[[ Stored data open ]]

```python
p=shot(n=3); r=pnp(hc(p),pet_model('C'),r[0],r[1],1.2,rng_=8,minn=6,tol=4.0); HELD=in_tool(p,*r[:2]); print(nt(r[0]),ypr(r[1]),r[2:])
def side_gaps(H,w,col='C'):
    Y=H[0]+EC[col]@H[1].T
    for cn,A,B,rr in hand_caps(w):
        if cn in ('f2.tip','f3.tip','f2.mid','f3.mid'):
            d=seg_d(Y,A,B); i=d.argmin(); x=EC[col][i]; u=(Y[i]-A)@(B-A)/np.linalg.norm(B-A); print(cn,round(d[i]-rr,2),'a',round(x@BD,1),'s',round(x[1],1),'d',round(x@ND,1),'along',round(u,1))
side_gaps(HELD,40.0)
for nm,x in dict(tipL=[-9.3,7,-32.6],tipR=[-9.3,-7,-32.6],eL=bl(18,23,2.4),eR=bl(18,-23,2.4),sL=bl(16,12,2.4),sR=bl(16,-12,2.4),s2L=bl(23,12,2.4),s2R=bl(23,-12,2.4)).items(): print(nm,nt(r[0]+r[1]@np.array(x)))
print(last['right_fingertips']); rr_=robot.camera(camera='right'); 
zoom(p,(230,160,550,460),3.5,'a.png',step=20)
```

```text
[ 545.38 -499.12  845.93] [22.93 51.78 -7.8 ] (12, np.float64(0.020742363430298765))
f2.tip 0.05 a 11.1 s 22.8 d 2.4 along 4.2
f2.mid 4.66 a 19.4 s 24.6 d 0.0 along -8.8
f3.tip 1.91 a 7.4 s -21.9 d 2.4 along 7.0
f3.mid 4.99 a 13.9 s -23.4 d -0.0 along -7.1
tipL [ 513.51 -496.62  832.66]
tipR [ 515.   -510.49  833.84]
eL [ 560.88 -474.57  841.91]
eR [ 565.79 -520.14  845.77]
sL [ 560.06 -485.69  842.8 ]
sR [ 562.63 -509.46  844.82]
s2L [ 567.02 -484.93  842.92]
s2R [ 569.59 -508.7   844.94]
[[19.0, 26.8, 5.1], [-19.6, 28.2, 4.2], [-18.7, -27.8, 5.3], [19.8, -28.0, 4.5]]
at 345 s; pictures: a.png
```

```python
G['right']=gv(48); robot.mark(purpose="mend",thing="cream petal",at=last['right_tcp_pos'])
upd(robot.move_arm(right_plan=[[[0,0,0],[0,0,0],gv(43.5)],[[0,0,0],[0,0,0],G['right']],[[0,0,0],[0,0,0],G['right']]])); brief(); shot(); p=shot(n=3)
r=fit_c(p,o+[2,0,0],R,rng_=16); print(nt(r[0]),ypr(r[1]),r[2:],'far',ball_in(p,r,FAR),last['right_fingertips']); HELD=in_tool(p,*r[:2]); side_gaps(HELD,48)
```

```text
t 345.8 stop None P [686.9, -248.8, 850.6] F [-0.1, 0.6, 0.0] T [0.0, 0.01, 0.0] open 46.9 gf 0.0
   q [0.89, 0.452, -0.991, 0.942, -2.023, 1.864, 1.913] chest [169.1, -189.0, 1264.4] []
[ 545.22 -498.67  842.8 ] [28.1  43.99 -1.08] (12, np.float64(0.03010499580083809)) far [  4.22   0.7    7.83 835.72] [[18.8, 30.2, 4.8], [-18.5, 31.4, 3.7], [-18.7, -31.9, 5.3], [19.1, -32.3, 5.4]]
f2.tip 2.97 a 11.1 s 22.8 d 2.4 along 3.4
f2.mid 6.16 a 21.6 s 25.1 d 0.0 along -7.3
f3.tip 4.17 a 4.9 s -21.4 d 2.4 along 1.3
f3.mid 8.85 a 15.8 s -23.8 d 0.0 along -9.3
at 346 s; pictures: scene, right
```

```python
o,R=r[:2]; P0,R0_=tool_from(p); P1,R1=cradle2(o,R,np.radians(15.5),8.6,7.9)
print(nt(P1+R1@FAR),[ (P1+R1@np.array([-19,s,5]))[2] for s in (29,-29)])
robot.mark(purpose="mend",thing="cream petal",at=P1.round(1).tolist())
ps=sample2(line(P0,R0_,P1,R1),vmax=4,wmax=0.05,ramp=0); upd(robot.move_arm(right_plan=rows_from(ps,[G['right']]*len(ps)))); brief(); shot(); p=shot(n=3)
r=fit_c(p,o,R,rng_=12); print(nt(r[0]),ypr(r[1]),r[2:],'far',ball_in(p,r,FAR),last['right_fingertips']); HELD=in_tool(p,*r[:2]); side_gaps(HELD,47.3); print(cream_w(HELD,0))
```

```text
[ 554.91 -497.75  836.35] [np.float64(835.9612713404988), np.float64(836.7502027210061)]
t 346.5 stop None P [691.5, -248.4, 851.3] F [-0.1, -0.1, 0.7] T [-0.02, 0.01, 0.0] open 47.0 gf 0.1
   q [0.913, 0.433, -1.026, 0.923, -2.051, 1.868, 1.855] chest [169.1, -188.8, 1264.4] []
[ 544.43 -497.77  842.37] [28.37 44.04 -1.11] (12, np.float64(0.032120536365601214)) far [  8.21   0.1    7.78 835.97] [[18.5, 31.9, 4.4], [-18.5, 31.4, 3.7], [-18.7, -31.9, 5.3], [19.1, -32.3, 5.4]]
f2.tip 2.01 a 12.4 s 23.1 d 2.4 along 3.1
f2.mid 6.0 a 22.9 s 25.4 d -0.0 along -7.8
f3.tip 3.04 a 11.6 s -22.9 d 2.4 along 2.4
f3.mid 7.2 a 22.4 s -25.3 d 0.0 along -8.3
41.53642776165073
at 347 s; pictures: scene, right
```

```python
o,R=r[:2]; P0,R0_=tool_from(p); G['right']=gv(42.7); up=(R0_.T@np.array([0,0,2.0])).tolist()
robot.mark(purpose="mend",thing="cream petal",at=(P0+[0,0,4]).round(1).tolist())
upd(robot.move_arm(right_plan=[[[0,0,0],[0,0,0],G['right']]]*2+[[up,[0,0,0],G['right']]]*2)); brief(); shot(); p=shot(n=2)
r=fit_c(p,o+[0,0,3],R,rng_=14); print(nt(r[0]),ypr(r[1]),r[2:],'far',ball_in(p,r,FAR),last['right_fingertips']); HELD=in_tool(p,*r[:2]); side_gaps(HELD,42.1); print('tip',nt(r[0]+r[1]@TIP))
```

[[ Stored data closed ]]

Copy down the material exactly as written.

```python
p=shot(n=3); r=pnp(hc(p),pet_model('C'),r[0],r[1],1.2,rng_=8,minn=6,tol=4.0); HELD=in_tool(p,*r[:2]); print(nt(r[0]),ypr(r[1]),r[2:])
def side_gaps(H,w,col='C'):
    Y=H[0]+EC[col]@H[1].T
    for cn,A,B,rr in hand_caps(w):
        if cn in ('f2.tip','f3.tip','f2.mid','f3.mid'):
            d=seg_d(Y,A,B); i=d.argmin(); x=EC[col][i]; u=(Y[i]-A)@(B-A)/np.linalg.norm(B-A); print(cn,round(d[i]-rr,2),'a',round(x@BD,1),'s',round(x[1],1),'d',round(x@ND,1),'along',round(u,1))
side_gaps(HELD,40.0)
for nm,x in dict(tipL=[-9.3,7,-32.6],tipR=[-9.3,-7,-32.6],eL=bl(18,23,2.4),eR=bl(18,-23,2.4),sL=bl(16,12,2.4),sR=bl(16,-12,2.4),s2L=bl(23,12,2.4),s2R=bl(23,-12,2.4)).items(): print(nm,nt(r[0]+r[1]@np.array(x)))
print(last['right_fingertips']); rr_=robot.camera(camera='right'); 
zoom(p,(230,160,550,460),3.5,'a.png',step=20)
```

```text
[ 545.38 -499.12  845.93] [22.93 51.78 -7.8 ] (12, np.float64(0.020742363430298765))
f2.tip 0.05 a 11.1 s 22.8 d 2.4 along 4.2
f2.mid 4.66 a 19.4 s 24.6 d 0.0 along -8.8
f3.tip 1.91 a 7.4 s -21.9 d 2.4 along 7.0
f3.mid 4.99 a 13.9 s -23.4 d -0.0 along -7.1
tipL [ 513.51 -496.62  832.66]
tipR [ 515.   -510.49  833.84]
eL [ 560.88 -474.57  841.91]
eR [ 565.79 -520.14  845.77]
sL [ 560.06 -485.69  842.8 ]
sR [ 562.63 -509.46  844.82]
s2L [ 567.02 -484.93  842.92]
s2R [ 569.59 -508.7   844.94]
[[19.0, 26.8, 5.1], [-19.6, 28.2, 4.2], [-18.7, -27.8, 5.3], [19.8, -28.0, 4.5]]
at 345 s; pictures: a.png
```

```python
G['right']=gv(48); robot.mark(purpose="mend",thing="cream petal",at=last['right_tcp_pos'])
upd(robot.move_arm(right_plan=[[[0,0,0],[0,0,0],gv(43.5)],[[0,0,0],[0,0,0],G['right']],[[0,0,0],[0,0,0],G['right']]])); brief(); shot(); p=shot(n=3)
r=fit_c(p,o+[2,0,0],R,rng_=16); print(nt(r[0]),ypr(r[1]),r[2:],'far',ball_in(p,r,FAR),last['right_fingertips']); HELD=in_tool(p,*r[:2]); side_gaps(HELD,48)
```

```text
t 345.8 stop None P [686.9, -248.8, 850.6] F [-0.1, 0.6, 0.0] T [0.0, 0.01, 0.0] open 46.9 gf 0.0
   q [0.89, 0.452, -0.991, 0.942, -2.023, 1.864, 1.913] chest [169.1, -189.0, 1264.4] []
[ 545.22 -498.67  842.8 ] [28.1  43.99 -1.08] (12, np.float64(0.03010499580083809)) far [  4.22   0.7    7.83 835.72] [[18.8, 30.2, 4.8], [-18.5, 31.4, 3.7], [-18.7, -31.9, 5.3], [19.1, -32.3, 5.4]]
f2.tip 2.97 a 11.1 s 22.8 d 2.4 along 3.4
f2.mid 6.16 a 21.6 s 25.1 d 0.0 along -7.3
f3.tip 4.17 a 4.9 s -21.4 d 2.4 along 1.3
f3.mid 8.85 a 15.8 s -23.8 d 0.0 along -9.3
at 346 s; pictures: scene, right
```

```python
o,R=r[:2]; P0,R0_=tool_from(p); P1,R1=cradle2(o,R,np.radians(15.5),8.6,7.9)
print(nt(P1+R1@FAR),[ (P1+R1@np.array([-19,s,5]))[2] for s in (29,-29)])
robot.mark(purpose="mend",thing="cream petal",at=P1.round(1).tolist())
ps=sample2(line(P0,R0_,P1,R1),vmax=4,wmax=0.05,ramp=0); upd(robot.move_arm(right_plan=rows_from(ps,[G['right']]*len(ps)))); brief(); shot(); p=shot(n=3)
r=fit_c(p,o,R,rng_=12); print(nt(r[0]),ypr(r[1]),r[2:],'far',ball_in(p,r,FAR),last['right_fingertips']); HELD=in_tool(p,*r[:2]); side_gaps(HELD,47.3); print(cream_w(HELD,0))
```

```text
[ 554.91 -497.75  836.35] [np.float64(835.9612713404988), np.float64(836.7502027210061)]
t 346.5 stop None P [691.5, -248.4, 851.3] F [-0.1, -0.1, 0.7] T [-0.02, 0.01, 0.0] open 47.0 gf 0.1
   q [0.913, 0.433, -1.026, 0.923, -2.051, 1.868, 1.855] chest [169.1, -188.8, 1264.4] []
[ 544.43 -497.77  842.37] [28.37 44.04 -1.11] (12, np.float64(0.032120536365601214)) far [  8.21   0.1    7.78 835.97] [[18.5, 31.9, 4.4], [-18.5, 31.4, 3.7], [-18.7, -31.9, 5.3], [19.1, -32.3, 5.4]]
f2.tip 2.01 a 12.4 s 23.1 d 2.4 along 3.1
f2.mid 6.0 a 22.9 s 25.4 d -0.0 along -7.8
f3.tip 3.04 a 11.6 s -22.9 d 2.4 along 2.4
f3.mid 7.2 a 22.4 s -25.3 d 0.0 along -8.3
41.53642776165073
at 347 s; pictures: scene, right
```

```python
o,R=r[:2]; P0,R0_=tool_from(p); G['right']=gv(42.7); up=(R0_.T@np.array([0,0,2.0])).tolist()
robot.mark(purpose="mend",thing="cream petal",at=(P0+[0,0,4]).round(1).tolist())
upd(robot.move_arm(right_plan=[[[0,0,0],[0,0,0],G['right']]]*2+[[up,[0,0,0],G['right']]]*2)); brief(); shot(); p=shot(n=2)
r=fit_c(p,o+[0,0,3],R,rng_=14); print(nt(r[0]),ypr(r[1]),r[2:],'far',ball_in(p,r,FAR),last['right_fingertips']); HELD=in_tool(p,*r[:2]); side_gaps(HELD,42.1); print('tip',nt(r[0]+r[1]@TIP))
```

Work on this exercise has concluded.